Ist das Ziel «Beschäftigung und Tagesstruktur» oder auch «Entwicklung und Genesung»?
Für neueintretende Besuchende stellt bereits der Gang ins Tageszentrum oder ein kurzer Aufenthalt eine grosse Herausforderung dar. Das muss uns bewusst sein und beachtet werden. Findet die Person ihren Platz in der Gruppe und eine sinnstiftende Aufgabe im Tageszentrum, kann eine grosse Hürde überwunden werden. Vordergründiges Ziel ist nun, durch die Aufrechterhaltung der «Beschäftigung und Tagesstruktur» allfällige Krisen zu begleiten und aufzufangen, um dadurch Klinikaufenthalte möglichst zu verhindern.
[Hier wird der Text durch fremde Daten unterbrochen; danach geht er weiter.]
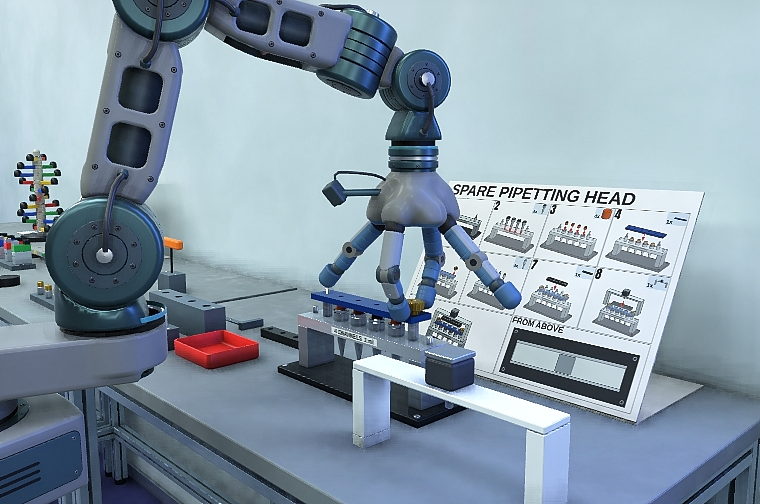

Konnte die betreffende Person die nötige Stabilität aufbauen und einen Umgang für das Leben mit der Krankheit finden, ist eine riesige Entwicklung durchgemacht worden. Doch den Anspruch, dass Menschen im Tageszentrum von ihren psychischen Erkrankungen genesen, können wir nicht erfüllen.

Herzlichen Dank für das Gespräch. Wir drücken Dir die Daumen, dass es mit der Lokalität an der Teufener Strasse in St. Gallen klappt.